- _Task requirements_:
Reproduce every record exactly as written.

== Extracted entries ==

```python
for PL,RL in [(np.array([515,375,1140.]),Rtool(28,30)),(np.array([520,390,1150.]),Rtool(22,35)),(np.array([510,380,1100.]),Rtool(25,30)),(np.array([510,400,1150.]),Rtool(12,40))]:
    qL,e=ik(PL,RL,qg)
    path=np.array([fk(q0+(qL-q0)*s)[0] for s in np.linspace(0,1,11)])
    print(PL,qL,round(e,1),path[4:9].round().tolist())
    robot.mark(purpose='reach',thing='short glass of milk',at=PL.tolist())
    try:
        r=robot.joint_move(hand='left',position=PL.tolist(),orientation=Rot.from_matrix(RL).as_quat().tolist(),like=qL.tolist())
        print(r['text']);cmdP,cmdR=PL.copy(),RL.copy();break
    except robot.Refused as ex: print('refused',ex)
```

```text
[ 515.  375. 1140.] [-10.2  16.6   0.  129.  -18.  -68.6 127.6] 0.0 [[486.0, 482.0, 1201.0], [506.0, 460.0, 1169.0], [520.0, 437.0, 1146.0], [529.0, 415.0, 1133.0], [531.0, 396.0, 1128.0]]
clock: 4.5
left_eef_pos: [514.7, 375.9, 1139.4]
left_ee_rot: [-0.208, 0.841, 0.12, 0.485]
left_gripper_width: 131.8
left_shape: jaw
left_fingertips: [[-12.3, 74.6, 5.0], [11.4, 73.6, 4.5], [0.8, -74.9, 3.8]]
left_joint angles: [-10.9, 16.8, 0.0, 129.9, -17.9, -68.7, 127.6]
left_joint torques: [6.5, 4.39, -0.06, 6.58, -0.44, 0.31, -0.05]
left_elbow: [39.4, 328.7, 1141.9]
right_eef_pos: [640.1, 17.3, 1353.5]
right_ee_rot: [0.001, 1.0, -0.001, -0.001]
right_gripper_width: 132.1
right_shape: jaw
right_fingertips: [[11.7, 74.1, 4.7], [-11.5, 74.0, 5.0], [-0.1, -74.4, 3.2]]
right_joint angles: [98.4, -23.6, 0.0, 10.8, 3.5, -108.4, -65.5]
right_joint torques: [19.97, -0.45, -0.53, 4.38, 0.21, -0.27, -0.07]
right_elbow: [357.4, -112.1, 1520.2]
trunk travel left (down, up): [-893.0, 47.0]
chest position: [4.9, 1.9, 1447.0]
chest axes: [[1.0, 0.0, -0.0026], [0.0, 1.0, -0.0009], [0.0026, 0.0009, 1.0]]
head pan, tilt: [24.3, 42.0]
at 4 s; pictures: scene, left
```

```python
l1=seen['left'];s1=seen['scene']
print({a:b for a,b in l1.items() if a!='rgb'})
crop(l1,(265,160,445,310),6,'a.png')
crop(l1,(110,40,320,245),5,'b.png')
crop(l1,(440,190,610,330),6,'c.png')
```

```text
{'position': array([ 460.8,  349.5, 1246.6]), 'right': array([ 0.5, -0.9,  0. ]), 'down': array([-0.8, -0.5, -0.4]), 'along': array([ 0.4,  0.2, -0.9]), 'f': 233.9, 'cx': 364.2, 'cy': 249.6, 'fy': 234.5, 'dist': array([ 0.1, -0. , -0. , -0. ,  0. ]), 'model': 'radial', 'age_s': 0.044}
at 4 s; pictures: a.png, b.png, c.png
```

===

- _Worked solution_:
```python
for PL,RL in [(np.array([515,375,1140.]),Rtool(28,30)),(np.array([520,390,1150.]),Rtool(22,35)),(np.array([510,380,1100.]),Rtool(25,30)),(np.array([510,400,1150.]),Rtool(12,40))]:
    qL,e=ik(PL,RL,qg)
    path=np.array([fk(q0+(qL-q0)*s)[0] for s in np.linspace(0,1,11)])
    print(PL,qL,round(e,1),path[4:9].round().tolist())
    robot.mark(purpose='reach',thing='short glass of milk',at=PL.tolist())
    try:
        r=robot.joint_move(hand='left',position=PL.tolist(),orientation=Rot.from_matrix(RL).as_quat().tolist(),like=qL.tolist())
        print(r['text']);cmdP,cmdR=PL.copy(),RL.copy();break
    except robot.Refused as ex: print('refused',ex)
```

```text
[ 515.  375. 1140.] [-10.2  16.6   0.  129.  -18.  -68.6 127.6] 0.0 [[486.0, 482.0, 1201.0], [506.0, 460.0, 1169.0], [520.0, 437.0, 1146.0], [529.0, 415.0, 1133.0], [531.0, 396.0, 1128.0]]
clock: 4.5
left_eef_pos: [514.7, 375.9, 1139.4]
left_ee_rot: [-0.208, 0.841, 0.12, 0.485]
left_gripper_width: 131.8
left_shape: jaw
left_fingertips: [[-12.3, 74.6, 5.0], [11.4, 73.6, 4.5], [0.8, -74.9, 3.8]]
left_joint angles: [-10.9, 16.8, 0.0, 129.9, -17.9, -68.7, 127.6]
left_joint torques: [6.5, 4.39, -0.06, 6.58, -0.44, 0.31, -0.05]
left_elbow: [39.4, 328.7, 1141.9]
right_eef_pos: [640.1, 17.3, 1353.5]
right_ee_rot: [0.001, 1.0, -0.001, -0.001]
right_gripper_width: 132.1
right_shape: jaw
right_fingertips: [[11.7, 74.1, 4.7], [-11.5, 74.0, 5.0], [-0.1, -74.4, 3.2]]
right_joint angles: [98.4, -23.6, 0.0, 10.8, 3.5, -108.4, -65.5]
right_joint torques: [19.97, -0.45, -0.53, 4.38, 0.21, -0.27, -0.07]
right_elbow: [357.4, -112.1, 1520.2]
trunk travel left (down, up): [-893.0, 47.0]
chest position: [4.9, 1.9, 1447.0]
chest axes: [[1.0, 0.0, -0.0026], [0.0, 1.0, -0.0009], [0.0026, 0.0009, 1.0]]
head pan, tilt: [24.3, 42.0]
at 4 s; pictures: scene, left
```

```python
l1=seen['left'];s1=seen['scene']
print({a:b for a,b in l1.items() if a!='rgb'})
crop(l1,(265,160,445,310),6,'a.png')
crop(l1,(110,40,320,245),5,'b.png')
crop(l1,(440,190,610,330),6,'c.png')
```

```text
{'position': array([ 460.8,  349.5, 1246.6]), 'right': array([ 0.5, -0.9,  0. ]), 'down': array([-0.8, -0.5, -0.4]), 'along': array([ 0.4,  0.2, -0.9]), 'f': 233.9, 'cx': 364.2, 'cy': 249.6, 'fy': 234.5, 'dist': array([ 0.1, -0. , -0. , -0. ,  0. ]), 'model': 'radial', 'age_s': 0.044}
at 4 s; pictures: a.png, b.png, c.png
```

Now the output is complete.